La 78ª edición de los BAFTA, uno de los eventos más mediáticos de la industria cinematográfica y, por ende, un termómetro de las tendencias en la alfombra roja, se ha visto sacudida por un incidente que ha desviado la atención de los ganadores y, sobre todo, de la moda que vistió a las celebridades. Lo que debería haber sido una noche de homenaje al séptimo arte culminó en una crisis de gestión que ha llevado a la Academia Británica a anunciar una «revisión exhaustiva» de sus protocolos para futuras ceremonias, un movimiento que inevitablemente afectará la planificación de cualquier evento de gala que amalgame alta costura y visibilidad masiva.
El detonante fue un momento de incontrolada tensión durante la entrega de premios, cuando John Davidson, reconocido activista y productor ejecutivo de la película Juro que lo digo, —un largometraje que aborda el síndrome de Tourette—, profirió un insulto racial de extrema gravedad desde su asiento. El suceso ocurrió en un instante crítico: los actores Michael B. Jordan y Delroy Lindo, ambos figuras prominentes de la comunidad negra y habituales en las listas de estilo más admiradas, se encontraban en el escenario recibiendo un reconocimiento por Sinners. La palabra, pronunciada como un tic verbal involuntario propio de su condición neurológica, resonó en el teatro y, posteriormente, en la transmisión televisada, desatando una ola de consternación.
Davidson, que ha dedicado gran parte de su vida a educar sobre el Tourette, emitió un comunicado expresando su «profunda mortificación» ante la posibilidad de que alguien interpretara sus tics como un acto deliberado. Su postura, lejos de mitigar el daño, puso sobre la mesa una compleja disyuntiva: cómo equilibrar la inclusión de personas con discapacidades en espacios de alto perfil con la protección de todos los asistentes y la audiencia, especialmente cuando se manejan lenguaje de carga históricamente traumática. La situación se complicó cuando ejecutivos de Warner Bros., estudio vinculado a Juro que lo digo, solicitaron a la BBC, cadena encargada de la emisión, que omitiera la alusión ofensiva en la difusión. A pesar de que la retransmisión se realizó con un retraso de dos horas, la cadena incluyó el exabrupto, lo que forzó una disculpa pública y la retirada de la ceremonia de su plataforma de streaming, iPlayer.

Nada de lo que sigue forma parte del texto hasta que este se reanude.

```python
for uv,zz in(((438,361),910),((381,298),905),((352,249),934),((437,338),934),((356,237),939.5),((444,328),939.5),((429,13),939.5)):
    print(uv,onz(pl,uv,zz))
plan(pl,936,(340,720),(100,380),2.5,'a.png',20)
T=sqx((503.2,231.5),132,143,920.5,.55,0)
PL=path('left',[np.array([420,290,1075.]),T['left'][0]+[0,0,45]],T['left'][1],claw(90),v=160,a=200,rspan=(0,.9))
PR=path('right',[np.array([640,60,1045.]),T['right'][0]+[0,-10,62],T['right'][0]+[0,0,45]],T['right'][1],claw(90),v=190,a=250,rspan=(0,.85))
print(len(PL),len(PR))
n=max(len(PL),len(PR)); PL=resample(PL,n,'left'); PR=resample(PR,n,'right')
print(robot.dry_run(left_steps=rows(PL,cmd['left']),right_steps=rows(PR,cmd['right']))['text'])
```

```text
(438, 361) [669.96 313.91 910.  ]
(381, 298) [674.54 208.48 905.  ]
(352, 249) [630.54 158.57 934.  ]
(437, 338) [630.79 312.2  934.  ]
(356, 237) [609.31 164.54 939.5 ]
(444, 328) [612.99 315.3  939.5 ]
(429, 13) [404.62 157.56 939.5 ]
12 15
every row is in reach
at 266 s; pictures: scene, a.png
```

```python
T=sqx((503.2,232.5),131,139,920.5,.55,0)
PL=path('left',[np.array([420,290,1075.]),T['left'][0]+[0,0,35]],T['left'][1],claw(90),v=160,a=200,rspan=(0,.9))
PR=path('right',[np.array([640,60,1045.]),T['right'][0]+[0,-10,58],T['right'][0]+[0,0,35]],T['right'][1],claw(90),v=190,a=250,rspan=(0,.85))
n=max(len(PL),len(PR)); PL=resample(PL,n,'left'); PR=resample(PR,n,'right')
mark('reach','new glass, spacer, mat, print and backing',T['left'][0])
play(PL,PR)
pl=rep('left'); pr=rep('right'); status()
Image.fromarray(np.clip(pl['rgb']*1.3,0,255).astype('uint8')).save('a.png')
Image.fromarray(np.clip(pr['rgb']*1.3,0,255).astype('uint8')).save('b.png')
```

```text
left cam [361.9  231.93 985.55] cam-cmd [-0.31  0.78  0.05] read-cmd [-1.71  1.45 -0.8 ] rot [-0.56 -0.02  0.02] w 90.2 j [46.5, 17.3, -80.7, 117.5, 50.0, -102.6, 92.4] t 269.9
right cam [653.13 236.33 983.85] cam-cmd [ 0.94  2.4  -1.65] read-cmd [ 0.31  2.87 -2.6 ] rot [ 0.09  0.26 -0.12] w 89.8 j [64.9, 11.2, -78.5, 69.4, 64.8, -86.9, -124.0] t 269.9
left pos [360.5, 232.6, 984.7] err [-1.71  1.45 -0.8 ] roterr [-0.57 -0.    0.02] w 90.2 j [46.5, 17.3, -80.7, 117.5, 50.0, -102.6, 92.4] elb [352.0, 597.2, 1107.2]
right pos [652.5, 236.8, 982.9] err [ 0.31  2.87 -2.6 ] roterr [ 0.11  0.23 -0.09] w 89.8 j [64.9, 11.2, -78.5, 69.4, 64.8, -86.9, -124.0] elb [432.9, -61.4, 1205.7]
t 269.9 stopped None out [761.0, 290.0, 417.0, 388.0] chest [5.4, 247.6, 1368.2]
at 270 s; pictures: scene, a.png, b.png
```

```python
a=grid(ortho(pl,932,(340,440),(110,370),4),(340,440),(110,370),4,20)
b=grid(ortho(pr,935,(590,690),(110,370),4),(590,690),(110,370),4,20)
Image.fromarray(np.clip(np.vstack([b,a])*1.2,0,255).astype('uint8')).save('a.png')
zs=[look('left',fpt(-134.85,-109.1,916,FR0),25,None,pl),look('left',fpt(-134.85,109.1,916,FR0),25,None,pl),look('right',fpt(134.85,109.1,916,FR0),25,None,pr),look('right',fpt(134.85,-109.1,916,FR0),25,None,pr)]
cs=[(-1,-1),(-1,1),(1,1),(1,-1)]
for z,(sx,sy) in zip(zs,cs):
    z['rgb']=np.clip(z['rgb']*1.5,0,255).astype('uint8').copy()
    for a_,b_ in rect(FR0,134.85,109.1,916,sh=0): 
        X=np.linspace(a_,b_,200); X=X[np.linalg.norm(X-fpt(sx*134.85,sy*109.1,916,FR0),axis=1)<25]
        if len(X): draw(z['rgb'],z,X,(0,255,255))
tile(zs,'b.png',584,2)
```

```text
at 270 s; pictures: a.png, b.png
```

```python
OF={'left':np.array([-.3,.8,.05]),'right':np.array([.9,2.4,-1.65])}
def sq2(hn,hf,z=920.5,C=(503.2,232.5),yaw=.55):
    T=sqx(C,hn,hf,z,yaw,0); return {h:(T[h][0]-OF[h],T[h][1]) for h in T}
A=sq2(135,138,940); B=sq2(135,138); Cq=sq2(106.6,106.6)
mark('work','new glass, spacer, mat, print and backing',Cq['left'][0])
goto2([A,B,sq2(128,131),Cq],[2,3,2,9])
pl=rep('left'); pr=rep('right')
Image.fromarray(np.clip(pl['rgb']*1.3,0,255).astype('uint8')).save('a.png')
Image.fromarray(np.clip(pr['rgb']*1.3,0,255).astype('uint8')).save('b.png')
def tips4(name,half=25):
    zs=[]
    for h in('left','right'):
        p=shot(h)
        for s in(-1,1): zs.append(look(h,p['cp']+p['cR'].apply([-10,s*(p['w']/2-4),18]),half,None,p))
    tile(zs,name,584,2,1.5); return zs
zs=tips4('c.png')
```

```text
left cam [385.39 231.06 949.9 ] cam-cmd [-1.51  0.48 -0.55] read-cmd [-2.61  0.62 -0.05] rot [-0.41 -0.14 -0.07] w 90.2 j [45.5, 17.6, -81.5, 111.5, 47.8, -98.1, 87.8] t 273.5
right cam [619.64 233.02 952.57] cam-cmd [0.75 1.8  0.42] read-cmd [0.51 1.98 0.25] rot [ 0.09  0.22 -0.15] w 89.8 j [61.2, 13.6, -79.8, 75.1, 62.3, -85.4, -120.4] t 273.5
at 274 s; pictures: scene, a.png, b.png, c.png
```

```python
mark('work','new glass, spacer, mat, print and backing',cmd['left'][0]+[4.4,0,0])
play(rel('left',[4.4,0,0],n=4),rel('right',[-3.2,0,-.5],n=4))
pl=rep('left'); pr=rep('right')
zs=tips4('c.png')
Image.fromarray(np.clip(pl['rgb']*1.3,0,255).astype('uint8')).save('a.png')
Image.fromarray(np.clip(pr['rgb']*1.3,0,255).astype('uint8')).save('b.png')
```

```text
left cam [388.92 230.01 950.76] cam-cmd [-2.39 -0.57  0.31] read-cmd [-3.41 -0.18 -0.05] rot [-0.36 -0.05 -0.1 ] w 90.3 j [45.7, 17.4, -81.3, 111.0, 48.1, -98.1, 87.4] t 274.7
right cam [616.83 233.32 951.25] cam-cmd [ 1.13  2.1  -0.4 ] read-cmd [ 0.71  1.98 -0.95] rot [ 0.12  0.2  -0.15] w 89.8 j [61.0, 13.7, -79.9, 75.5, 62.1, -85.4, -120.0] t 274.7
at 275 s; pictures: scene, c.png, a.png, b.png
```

La magnitud de la respuesta institucional fue en aumento. Jonte Richardson, miembro del jurado de los BAFTA, dimitió de su cargo calificando de «imperdonable» la gestión tanto de la Academia como de la BBC. En una carta enviada a los miembros de la organización, BAFTA reconoció haber implementado medidas de precaución, incluyendo advertencias previas al inicio de la ceremonia —a cargo del presentador Alan Cumming— sobre la posibilidad de escuchar lenguaje fuerte o movimientos involuntarios. No obstante, admitió que «la intención de ser inclusivos en modo alguno reduce el impacto de lo ocurrido», y extendió disculpas «sin reservas» a Jordan y Lindo, agradeciéndoles su «dignidad y profesionalismo» en un momento que nunca deberían haber experimentado.
Para la industria de la moda y el entretenimiento, este episodio trasciende lo anecdótico. Los premios BAFTA son un escaparate global donde diseñadores, casas de moda y marcas de lujo despliegan sus creaciones, y la alfombra roja es un espacio de representación culturalmente sensible. La pregunta ahora es cómo se rediseñarán los protocolos de seguridad, inclusión y control de emisiones en eventos que, como las galas de moda, buscan proyectar una imagen de vanguardia y responsabilidad social. La revisión prometida por BAFTA no solo examinará los fallos operativos de esa noche, sino que probablemente abordará la coordinación entre producciones, cadenas de televisión y los invitados con necesidades especiales, un aspecto crucial para cualquier evento que pretenda ser referente en diversidad.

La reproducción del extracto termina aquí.